Pero, en su lugar, los sacerdotes reciben una mezquina educación
manipuladora que les hace ver como sumamente peligroso y despreciable
el mundo de la mujer y a ella misma en tanto que ser humano (siempre
de naturaleza muy inferior al varón, para el clero), y acaban sumergidos
bajo un concepto sacralizado de la autoridad, y ahogados por una
fuerza institucional que obliga a aceptar que la negación de sí
mismo (de los sentimientos más humanos) es el sumum de la perfección.
Así
nace un mundo de varones que han aceptado el celibato sólo porque
es el precio que exige la Iglesia Católica para poder ser sacerdote
o religioso —y poder disfrutar así de sus privilegios para subsistir—,
que se han comprometido a ser castos en un momento de su vida en
que aún ignoraban casi todo —o tenían una visión maniquea y deformada,
que es mucho peor— sobre aquello que más teme el clero: la afectividad,
la sexualidad y la mujer.

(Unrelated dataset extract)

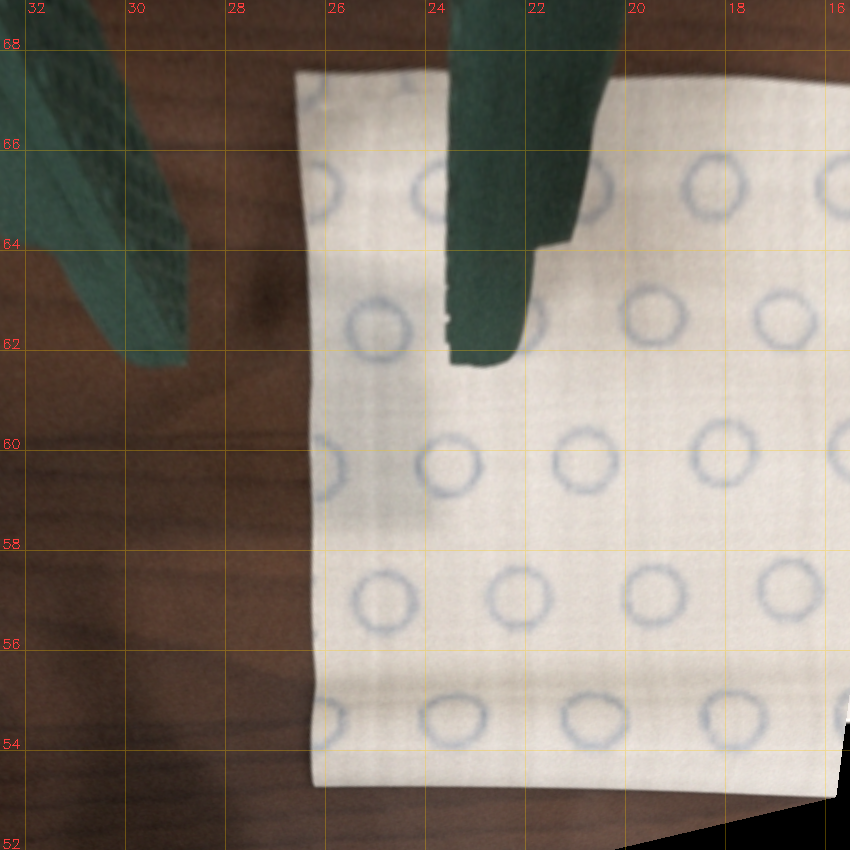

Lo que sucede es que, con el paso del
tiempo, la vida siempre se encarga de situar a cada sacerdote ante
estas tres necesidades. Y la práctica totalidad de ellos suspende
el examen de forma aparatosa.
Los
sacerdotes, acosados por sus estímulos y necesidades afectivo-sexuales,
se ven forzados a refugiarse en mecanismos psicológicos de tipo
defensivo, tales como el aislamiento emocional o la intelectualización,
o en otros más patógenos como la negación, la proyección y la represión,
que, en todos los casos, les llevarán a tener que padecer cotas
muy elevadas de sufrimiento y de deterioro de su salud mental. O
sucumben a esas necesidades y empiezan a vivir una doble vida que,
en todo caso, tampoco les servirá para realizarse mejor como personas
ni, en general, les evitará sufrir estados de culpabilidad y neurosis
más o menos profundos.
El
psicólogo norteamericano George Christian Anderson, creador de la
Academia de Religión y Salud Mental, sostiene, con gran acierto,
que "una religión sana, lejos de alimentar una neurosis, puede
favorecer nuestra salud mental; ayuda a estabilizar el comportamiento,
a favorecer la madurez psicológica, y a ser creativo e independiente."[iii]
Sin
embargo, lamentablemente, tal como iremos viendo a lo largo de este
libro, la estructura formativa dominante dentro de la Iglesia Católica,
especialmente en cuanto a la preparación de sacerdotes y religiosos/as
se refiere, está aún muy lejos de poderse considerar "una religión
sana", razón por la cual tanto los clérigos como los creyentes
se ven obligados a pagar un alto precio en sus vidas.
Náufragos
entre el cielo y la tierra, espoleados por leyes eclesiales muy
discutibles pero anclados por su indiscutible humanidad biológica,
miles de sacerdotes y religiosos viven sus existencias con dolor
y frustración; un sinsentido que, lejos de elevar por el camino
de la espiritualidad, acaba enbruteciendo todo aquello que pudo
ser bello, liberador y creativo.
La
ley del celibato obligatorio de la Iglesia Católica, tal como veremos
en las páginas que seguirán, es un absurdo, carece de fundamento
evangélico, daña a todo el mundo, responde a la visión maniquea
del ser humano que aún sostiene la Iglesia, y sólo se mantiene en
razón de ser uno de los instrumentos de poder y control más eficaces
que tiene la jerarquía para domeñar al clero.
En
buena lógica, cuando una religión llega a convertir en incompatibles
la expresión de lo humano y el servicio a lo divino, parece justo
volver la cara hacia sus jerarcas y demandarles responsabilidades.
Dado
que todo es —y debe ser— cuestionable y mejorable, este autor agradecerá
todas las opiniones, datos, correcciones, ampliaciones o testimonios
que puedan servir para mejorar futuras ediciones de este libro.
La
correspondencia puede enviarse a la dirección postal del autor:
Pepe
Rodríguez
Apartado
de correos 23.251
08080
Barcelona
(España)
[i]En
el sentido de "el vínculo de piedad que nos une a Dios"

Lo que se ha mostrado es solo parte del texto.